Selective Inhibition of Insulin Growth-Like Factor Receptor (IGFR) on Brain Endothelial Cells (BMECs) Using Adeno-Associated Virus (AAV) Serotype 9

Abstract

Ischemic stroke is the 5th leading cause of death within the U.S. and a major cause of long-term disability, especially in older females in comparison to men and younger women. This phenomenon is associated with a decrease in several steroid hormones including estrogen and the peptide hormone insulin growth-like factor (IGF)-1.1 In animal models, age-related loss of IGF-1 is associated with an increase in BBB permeability and worse stroke outcomes, including larger infarct volumes, greater sensory motor impairment, and increased neuroinflammation.
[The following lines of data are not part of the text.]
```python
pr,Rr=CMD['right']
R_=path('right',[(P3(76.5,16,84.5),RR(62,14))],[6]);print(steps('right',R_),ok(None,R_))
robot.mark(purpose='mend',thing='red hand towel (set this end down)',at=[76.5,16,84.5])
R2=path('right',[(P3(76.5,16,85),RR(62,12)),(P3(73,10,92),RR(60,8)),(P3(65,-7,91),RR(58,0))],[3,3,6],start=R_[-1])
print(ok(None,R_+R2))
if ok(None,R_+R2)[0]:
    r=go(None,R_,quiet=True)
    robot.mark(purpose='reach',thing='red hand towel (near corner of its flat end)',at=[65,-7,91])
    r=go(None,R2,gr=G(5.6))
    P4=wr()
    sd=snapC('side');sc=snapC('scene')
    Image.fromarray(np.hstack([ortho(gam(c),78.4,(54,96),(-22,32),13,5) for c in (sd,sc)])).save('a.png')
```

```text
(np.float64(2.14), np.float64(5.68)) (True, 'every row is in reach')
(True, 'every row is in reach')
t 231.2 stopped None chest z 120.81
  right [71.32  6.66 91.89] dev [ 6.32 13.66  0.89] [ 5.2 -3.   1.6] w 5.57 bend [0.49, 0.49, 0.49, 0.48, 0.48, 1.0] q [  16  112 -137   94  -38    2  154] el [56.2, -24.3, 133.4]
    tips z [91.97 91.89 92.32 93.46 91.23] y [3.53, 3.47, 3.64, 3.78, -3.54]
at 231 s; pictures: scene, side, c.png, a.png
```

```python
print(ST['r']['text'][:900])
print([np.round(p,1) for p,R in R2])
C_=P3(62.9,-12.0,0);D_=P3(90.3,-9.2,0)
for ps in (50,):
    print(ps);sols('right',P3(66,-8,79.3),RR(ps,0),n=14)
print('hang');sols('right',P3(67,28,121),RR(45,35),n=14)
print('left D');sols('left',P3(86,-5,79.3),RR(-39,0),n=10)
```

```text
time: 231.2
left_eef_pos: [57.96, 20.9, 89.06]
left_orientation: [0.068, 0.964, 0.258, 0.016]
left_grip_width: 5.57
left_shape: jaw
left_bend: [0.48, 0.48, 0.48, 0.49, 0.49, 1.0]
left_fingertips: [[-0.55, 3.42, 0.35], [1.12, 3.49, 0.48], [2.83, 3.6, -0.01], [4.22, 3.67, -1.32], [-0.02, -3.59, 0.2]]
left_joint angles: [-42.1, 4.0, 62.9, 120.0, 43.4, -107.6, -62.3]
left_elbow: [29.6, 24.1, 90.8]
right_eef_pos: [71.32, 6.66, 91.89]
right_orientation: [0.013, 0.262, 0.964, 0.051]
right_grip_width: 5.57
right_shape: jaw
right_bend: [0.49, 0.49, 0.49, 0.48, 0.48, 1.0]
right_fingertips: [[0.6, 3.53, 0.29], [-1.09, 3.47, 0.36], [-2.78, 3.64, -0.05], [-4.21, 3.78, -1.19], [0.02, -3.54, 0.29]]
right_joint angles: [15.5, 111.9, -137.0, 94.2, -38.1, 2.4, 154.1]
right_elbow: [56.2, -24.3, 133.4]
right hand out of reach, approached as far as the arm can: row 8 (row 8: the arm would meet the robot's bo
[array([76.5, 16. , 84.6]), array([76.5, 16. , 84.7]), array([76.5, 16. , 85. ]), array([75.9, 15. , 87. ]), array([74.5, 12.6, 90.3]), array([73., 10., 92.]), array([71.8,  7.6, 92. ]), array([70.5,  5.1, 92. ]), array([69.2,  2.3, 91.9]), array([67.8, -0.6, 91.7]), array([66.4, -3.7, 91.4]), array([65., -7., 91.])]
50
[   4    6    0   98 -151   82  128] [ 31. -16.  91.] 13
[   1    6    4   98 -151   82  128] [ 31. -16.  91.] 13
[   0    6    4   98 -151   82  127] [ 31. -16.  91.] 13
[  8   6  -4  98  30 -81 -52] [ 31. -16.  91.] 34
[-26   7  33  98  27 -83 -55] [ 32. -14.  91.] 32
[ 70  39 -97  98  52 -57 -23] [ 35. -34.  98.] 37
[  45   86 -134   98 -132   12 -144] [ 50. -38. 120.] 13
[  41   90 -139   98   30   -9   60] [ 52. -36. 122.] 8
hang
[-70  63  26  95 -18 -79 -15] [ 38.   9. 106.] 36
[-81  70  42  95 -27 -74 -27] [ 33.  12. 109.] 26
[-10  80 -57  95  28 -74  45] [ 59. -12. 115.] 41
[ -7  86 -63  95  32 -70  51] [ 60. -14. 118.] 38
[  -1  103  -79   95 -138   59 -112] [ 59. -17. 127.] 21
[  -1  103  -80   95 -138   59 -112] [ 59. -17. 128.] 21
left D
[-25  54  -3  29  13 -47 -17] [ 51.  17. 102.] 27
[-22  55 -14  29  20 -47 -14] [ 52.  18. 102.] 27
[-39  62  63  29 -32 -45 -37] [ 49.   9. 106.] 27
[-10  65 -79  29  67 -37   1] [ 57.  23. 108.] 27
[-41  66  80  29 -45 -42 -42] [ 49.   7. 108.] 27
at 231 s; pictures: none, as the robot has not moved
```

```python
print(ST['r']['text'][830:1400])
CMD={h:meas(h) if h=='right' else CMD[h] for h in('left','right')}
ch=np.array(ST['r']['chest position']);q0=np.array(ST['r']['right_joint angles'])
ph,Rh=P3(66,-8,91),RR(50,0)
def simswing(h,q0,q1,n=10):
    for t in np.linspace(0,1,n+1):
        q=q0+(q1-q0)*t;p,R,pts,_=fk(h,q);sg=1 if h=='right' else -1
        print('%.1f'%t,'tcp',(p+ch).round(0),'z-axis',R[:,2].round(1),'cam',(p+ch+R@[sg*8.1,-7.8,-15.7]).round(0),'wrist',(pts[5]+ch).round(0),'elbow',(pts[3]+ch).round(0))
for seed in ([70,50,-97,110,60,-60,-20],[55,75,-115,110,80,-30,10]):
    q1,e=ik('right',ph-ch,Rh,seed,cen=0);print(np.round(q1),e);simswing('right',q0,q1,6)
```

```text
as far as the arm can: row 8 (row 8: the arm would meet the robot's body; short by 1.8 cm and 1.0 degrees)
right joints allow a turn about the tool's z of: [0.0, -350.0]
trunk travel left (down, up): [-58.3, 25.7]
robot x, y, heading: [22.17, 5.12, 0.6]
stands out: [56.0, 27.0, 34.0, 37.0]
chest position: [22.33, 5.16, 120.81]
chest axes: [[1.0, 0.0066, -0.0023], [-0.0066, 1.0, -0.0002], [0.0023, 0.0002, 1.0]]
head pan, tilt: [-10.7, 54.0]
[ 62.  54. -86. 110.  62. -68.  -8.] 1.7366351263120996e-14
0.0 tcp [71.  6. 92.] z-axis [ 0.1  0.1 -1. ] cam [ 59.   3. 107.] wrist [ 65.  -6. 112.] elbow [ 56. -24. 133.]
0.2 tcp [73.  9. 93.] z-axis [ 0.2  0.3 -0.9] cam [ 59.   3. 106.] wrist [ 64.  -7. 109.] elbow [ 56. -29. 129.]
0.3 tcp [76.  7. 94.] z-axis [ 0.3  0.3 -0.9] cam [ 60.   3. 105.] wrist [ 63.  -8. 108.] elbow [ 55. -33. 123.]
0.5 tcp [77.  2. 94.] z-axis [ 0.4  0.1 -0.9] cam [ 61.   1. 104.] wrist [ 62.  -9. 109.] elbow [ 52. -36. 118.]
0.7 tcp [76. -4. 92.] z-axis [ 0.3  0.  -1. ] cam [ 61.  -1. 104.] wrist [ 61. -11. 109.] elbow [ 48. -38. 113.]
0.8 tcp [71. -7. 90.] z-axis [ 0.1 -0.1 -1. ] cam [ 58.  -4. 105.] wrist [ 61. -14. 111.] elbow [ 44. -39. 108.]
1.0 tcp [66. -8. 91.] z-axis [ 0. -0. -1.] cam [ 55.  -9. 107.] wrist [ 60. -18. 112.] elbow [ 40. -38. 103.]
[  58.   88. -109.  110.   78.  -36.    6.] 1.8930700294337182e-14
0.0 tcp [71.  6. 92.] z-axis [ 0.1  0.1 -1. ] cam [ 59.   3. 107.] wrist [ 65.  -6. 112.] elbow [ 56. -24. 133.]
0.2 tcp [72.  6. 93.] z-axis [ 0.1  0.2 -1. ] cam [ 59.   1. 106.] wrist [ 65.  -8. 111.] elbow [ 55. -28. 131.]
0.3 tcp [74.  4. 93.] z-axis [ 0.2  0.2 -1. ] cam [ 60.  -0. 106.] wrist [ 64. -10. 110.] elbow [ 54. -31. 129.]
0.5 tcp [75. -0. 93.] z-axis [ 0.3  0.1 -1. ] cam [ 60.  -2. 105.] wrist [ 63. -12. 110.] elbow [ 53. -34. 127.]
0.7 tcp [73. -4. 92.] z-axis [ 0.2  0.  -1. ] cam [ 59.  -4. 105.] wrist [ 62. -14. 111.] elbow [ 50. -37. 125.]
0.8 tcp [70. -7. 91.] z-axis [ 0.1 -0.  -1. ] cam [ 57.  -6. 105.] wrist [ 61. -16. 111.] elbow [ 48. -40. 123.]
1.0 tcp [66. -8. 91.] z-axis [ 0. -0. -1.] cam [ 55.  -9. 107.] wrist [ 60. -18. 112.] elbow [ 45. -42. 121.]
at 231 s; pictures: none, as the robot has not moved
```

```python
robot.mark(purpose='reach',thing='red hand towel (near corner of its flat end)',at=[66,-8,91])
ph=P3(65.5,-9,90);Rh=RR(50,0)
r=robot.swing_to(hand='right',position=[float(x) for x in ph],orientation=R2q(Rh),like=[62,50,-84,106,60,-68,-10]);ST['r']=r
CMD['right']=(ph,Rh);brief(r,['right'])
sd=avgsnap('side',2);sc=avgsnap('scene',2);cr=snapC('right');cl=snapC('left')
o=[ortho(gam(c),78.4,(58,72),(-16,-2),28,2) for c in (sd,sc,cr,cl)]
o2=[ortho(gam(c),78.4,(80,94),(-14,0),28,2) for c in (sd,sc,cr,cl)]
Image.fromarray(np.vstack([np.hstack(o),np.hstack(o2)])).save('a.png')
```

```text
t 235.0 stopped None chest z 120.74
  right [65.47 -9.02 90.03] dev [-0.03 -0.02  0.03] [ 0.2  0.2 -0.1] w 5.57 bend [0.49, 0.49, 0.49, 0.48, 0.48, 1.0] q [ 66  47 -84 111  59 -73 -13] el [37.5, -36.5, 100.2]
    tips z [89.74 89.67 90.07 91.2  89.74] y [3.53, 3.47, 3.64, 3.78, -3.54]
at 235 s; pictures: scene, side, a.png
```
Exogenous treatments of IGF-1 is shown to decrease BBB permeability and reduce brain infarct volume in middle-age female rats.8 Two main components of the BBB are astrocytes and brain microvessel endothelial cells (BMECs). Our recent studies demonstrated that targeted increases in IGF-1 expression in astrocytes through AAV-mediated gene transfer improves stroke outcomes in middle-age rats.10 These findings suggest that secreted astrocytic IGF-1 may act on endothelial cells to maintain the integrity of the blood brain barrier. To test this hypothesis, we propose to block IGF-1 receptors (IGFR) in BMECs of young female rats that still produce normal amounts of IGF-1. By successfully doing so, we would then be able to understand the significance of IGF-1 signaling on stroke outcomes as it interacts with BMECs. Adeno-associated virus (AAV) serotype 9, packaged with IGF1R shRNA and a mCherry reporter gene, was used to suppress the receptor. Mature adult female rats (5mo old) were injected with the control and siRNA containing AAV-9 vector. Integration of viral contents was assessed by immunohistochemistry and qPCR for IGFR on brain microvessels.